Dare to solve

Since $x^{2}-x-1$ is a factor of the first polynomial $px^{17}+qx^{16}+1$ it means that the roots of the first equation are also the roots of the second polynomial.We can solve the first equation by quadratic formula to find :

$x_{1}= \dfrac{1 + \sqrt{5}}{2} =a , x_{2} = \dfrac{1 - \sqrt{5}}{2} = b$

$f(x) = zx^{20} + yx^{19} + 1$

$f(a) = za^{20} + ya^{19} + 1$

$f(b) = zb^{20} + yb^{19} + 1$

Both are linear equations , thus applying cross multiplication method

$\dfrac{z}{a^{19} - b^{19}} = \dfrac{y}{b^{20} - a^{20}} = \dfrac{1}{a^{20}b^{19} - b^{20}a^{19}}$

$\dfrac{y}{a^{20} - b^{20}} = \dfrac{1}{a^{19}b^{19}(a - b)}$

Now,

$\dfrac{1 + \sqrt{5}}{2} \times \dfrac{1 - \sqrt{5}}{2} = -1$

$a^{19}b^{19} = -1$

$y = \dfrac{a^{20} - b^{20}}{(a - b)}$

$F_{n}=\dfrac{\varphi^{n}-\psi^{n}}{\varphi-\psi}$ (where $\varphi =a , \psi = b$ )

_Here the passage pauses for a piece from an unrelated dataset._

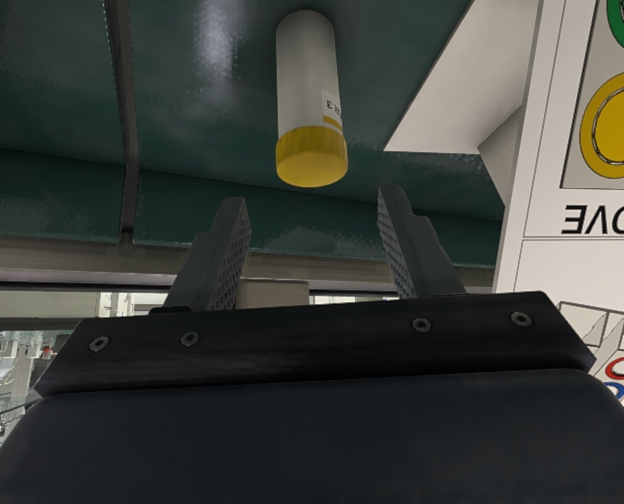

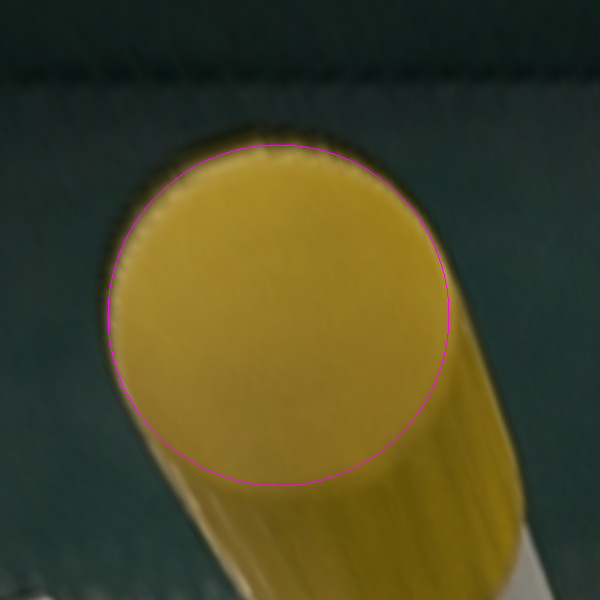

$F_{n} = F_{n-1} + F_{n-2}~ ,~~ F_{1}=1 = F_{2}$

Thus we have to find $F_{20} ~ which~is~equal~to~6765$

$\boxed{y = 6765}$

$Fibonacci ~ Series - 1,1,2,3,5,8,13,21,34.....$

How x^2=x+1 then x^20 = 6765x+4181 and x^19 = 4181x+2584. Replacing the espression given found : x(6765z+4181y)+4181z+2584y+1.

We have the zero the expressions " 6765z+4181y" and " 4181z+2584y+1", which brings us y =6765.